Polish prob_meaning: plot styling, notation, flow

lectures/prob_meaning.md

@@ -19,7 +19,7 @@ kernelspec:
 
 This lecture  illustrates two distinct interpretations of a  **probability distribution**
 
- * A frequentist interpretation as **relative frequencies** anticipated to occur in a large IID. sample
+ * A frequentist interpretation as **relative frequencies** anticipated to occur in a large IID sample
 
  * A Bayesian interpretation as a **personal opinion** (about a parameter or list of parameters) after seeing a collection of observations
 
@@ -68,7 +68,7 @@ Consider the following classic example.

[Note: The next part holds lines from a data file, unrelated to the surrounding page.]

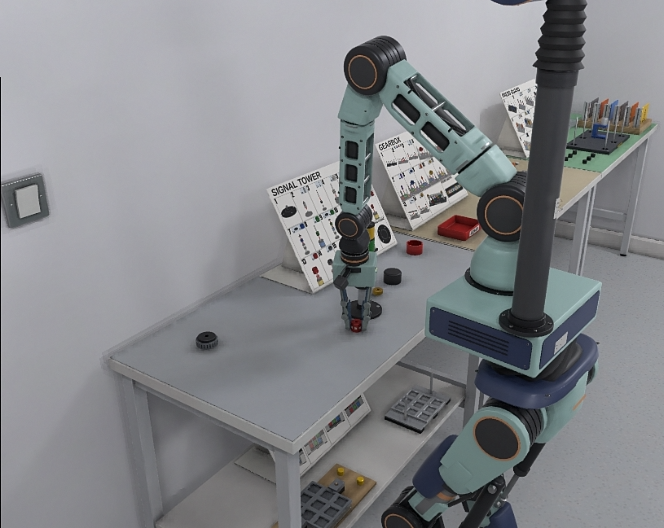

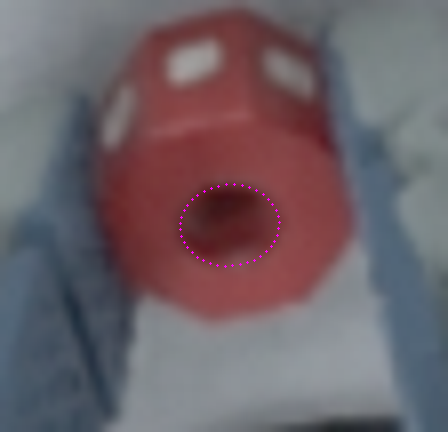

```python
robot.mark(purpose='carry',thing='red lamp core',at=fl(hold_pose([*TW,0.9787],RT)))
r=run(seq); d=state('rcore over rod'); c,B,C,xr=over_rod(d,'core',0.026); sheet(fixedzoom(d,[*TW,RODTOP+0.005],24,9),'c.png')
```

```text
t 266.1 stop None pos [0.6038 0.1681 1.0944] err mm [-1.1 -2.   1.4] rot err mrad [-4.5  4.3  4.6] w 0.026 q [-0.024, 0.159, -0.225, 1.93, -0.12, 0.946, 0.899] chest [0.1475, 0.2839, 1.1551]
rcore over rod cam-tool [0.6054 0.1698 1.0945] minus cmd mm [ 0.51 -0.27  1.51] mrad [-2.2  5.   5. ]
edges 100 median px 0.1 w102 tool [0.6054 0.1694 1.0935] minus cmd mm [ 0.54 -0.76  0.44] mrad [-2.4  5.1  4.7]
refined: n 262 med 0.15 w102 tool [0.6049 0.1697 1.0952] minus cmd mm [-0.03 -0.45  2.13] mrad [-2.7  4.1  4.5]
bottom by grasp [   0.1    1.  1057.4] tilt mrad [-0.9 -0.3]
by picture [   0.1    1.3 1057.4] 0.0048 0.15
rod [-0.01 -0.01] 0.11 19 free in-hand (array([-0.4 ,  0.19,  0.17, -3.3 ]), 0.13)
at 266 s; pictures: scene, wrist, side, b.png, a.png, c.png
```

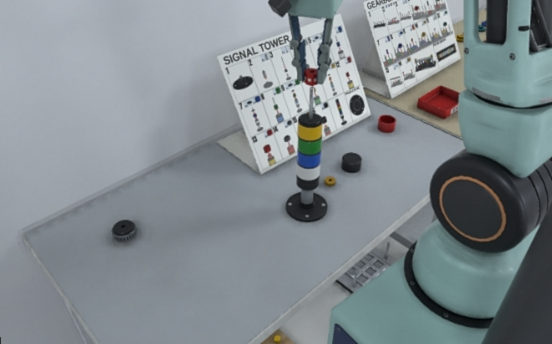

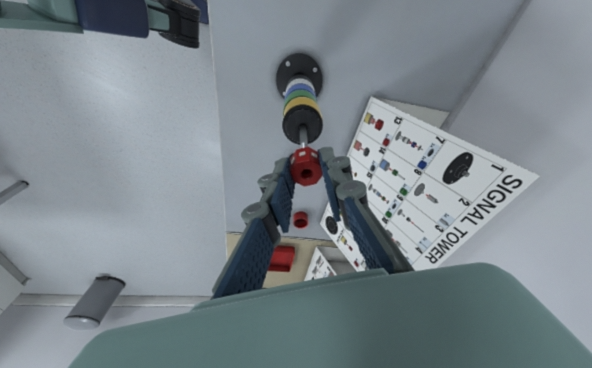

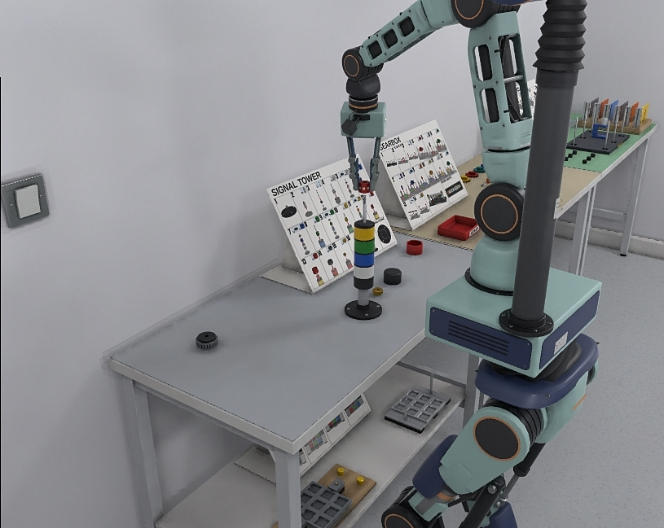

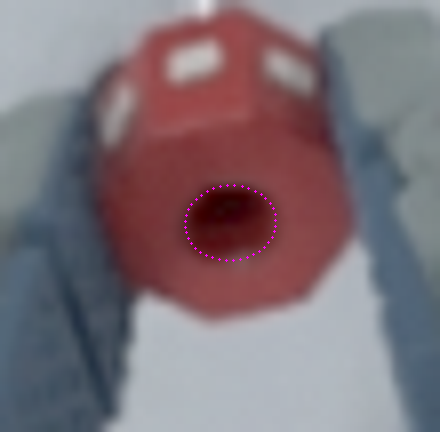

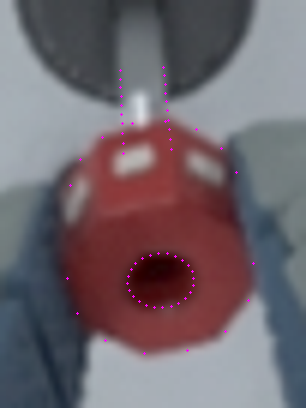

 The random variable  $X $ takes on possible values $k = 0, 1, 2, \ldots, n$  with probabilities
 
 $$
-\mathbb{P}\{X = k \mid \theta\} =
+p(k \mid \theta) := \mathbb{P}\{X = k \mid \theta\} =
 \left(\frac{n!}{k! (n-k)!} \right) \theta^k (1-\theta)^{n-k}
 $$
 
@@ -106,7 +106,7 @@ f_k^I = \frac{\textrm{number of samples of length n for which } \sum_{h=1}^n y_h
     I}
 $$
 
-The probability  $\mathbb{P}\{X = k \mid \theta\}$ answers the following question:
+The probability  $p(k \mid \theta)$ answers the following question:
 
 * As $I$ becomes large, in what   fraction of  $I$ independent  draws of  $n$ coin flips should we anticipate  $k$ heads to occur?
 
@@ -118,9 +118,9 @@ As usual, a law of large numbers justifies this answer.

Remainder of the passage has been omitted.